He regretted his decision almost immediately, as her face… Well. It had been pretty, at some point. He could see that even now, mutilated as it was. She still had one purple eye, some pleasant laugh lines, but really, it all served to make it seem worse. Gryphons ate non-sentient meat, that was common knowledge, and he had worked in a restaurant back in Las Pegasus. He’d seen ground beef before, but that was a mare’s eye right in the middle of it!

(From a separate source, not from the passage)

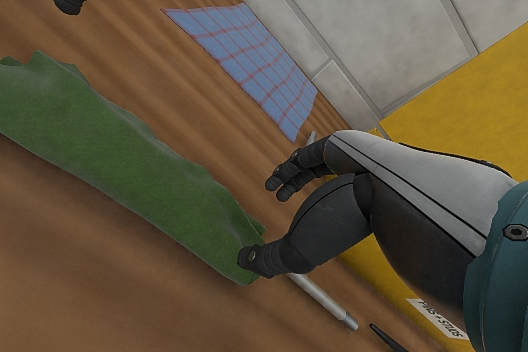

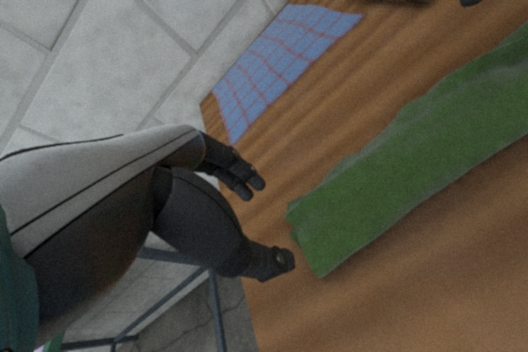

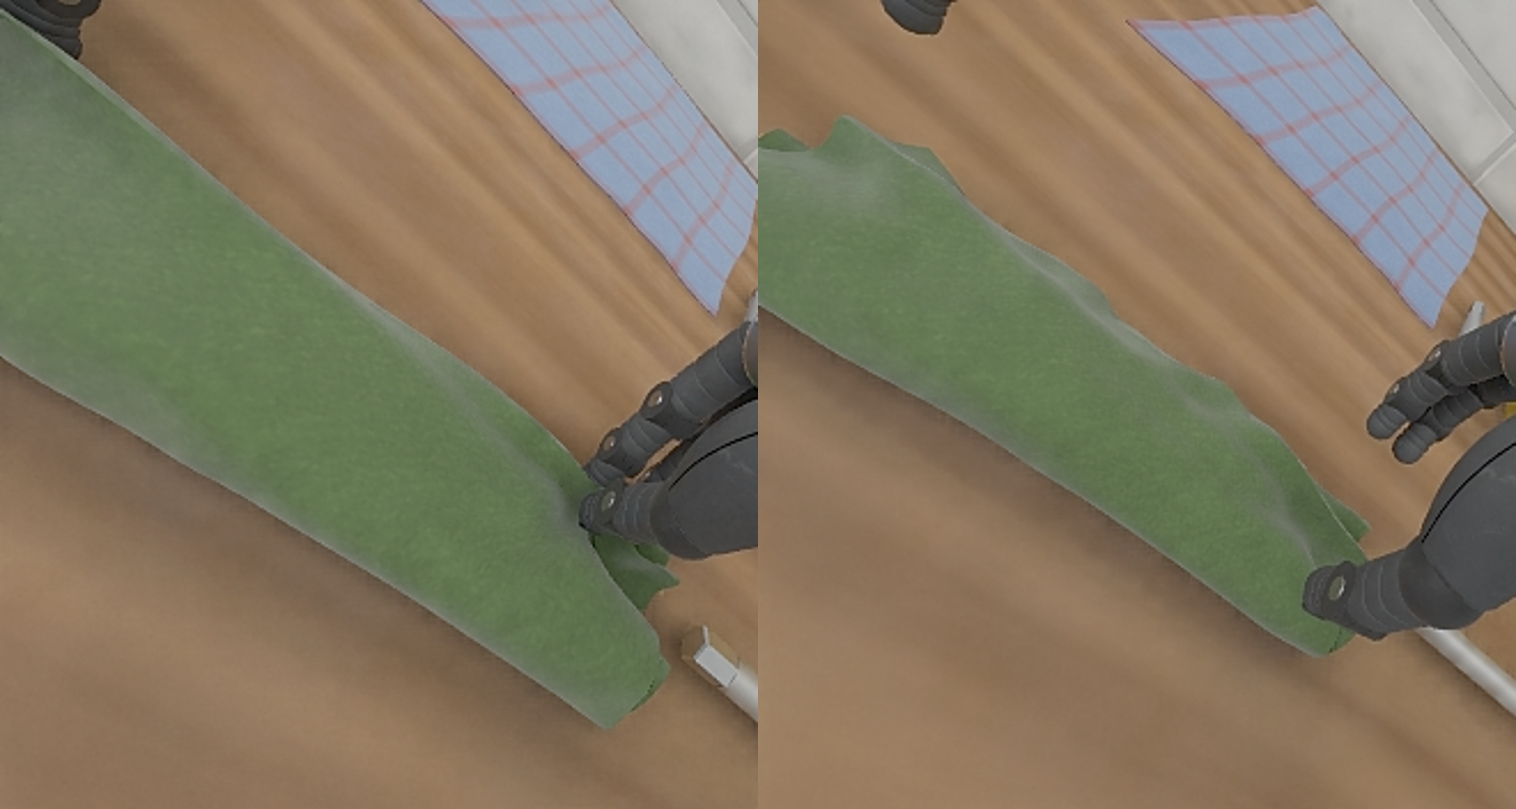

Shivering, he rolled her back onto her stomach, trying his damndest to forget what his own subconscious had apparently thrown at him. Glancing around, he saw the tape recorder again, and picked it up in a slightly less blood-stained spot. With a press of the play button, it began to emit a familiar voice, however static-tinged.
“Log…uh…342. Date is August 12th, 1977. Just a quick bit of plastic surgery. Muzzle work. Patient has chosen to remain anonymous for this log. Surgeon is Dr. Scalpel, AKA myself.” The recorded voice cut out then, with a pop. It resumed almost immediately, but Tinkertoy could tell it had skipped ahead quite a lot in the interim. “-four-oh silk and… done.”
Another voice, a mare, spoke. “The muzzle looks terrific, Dr. Scalpel. …Doctor?”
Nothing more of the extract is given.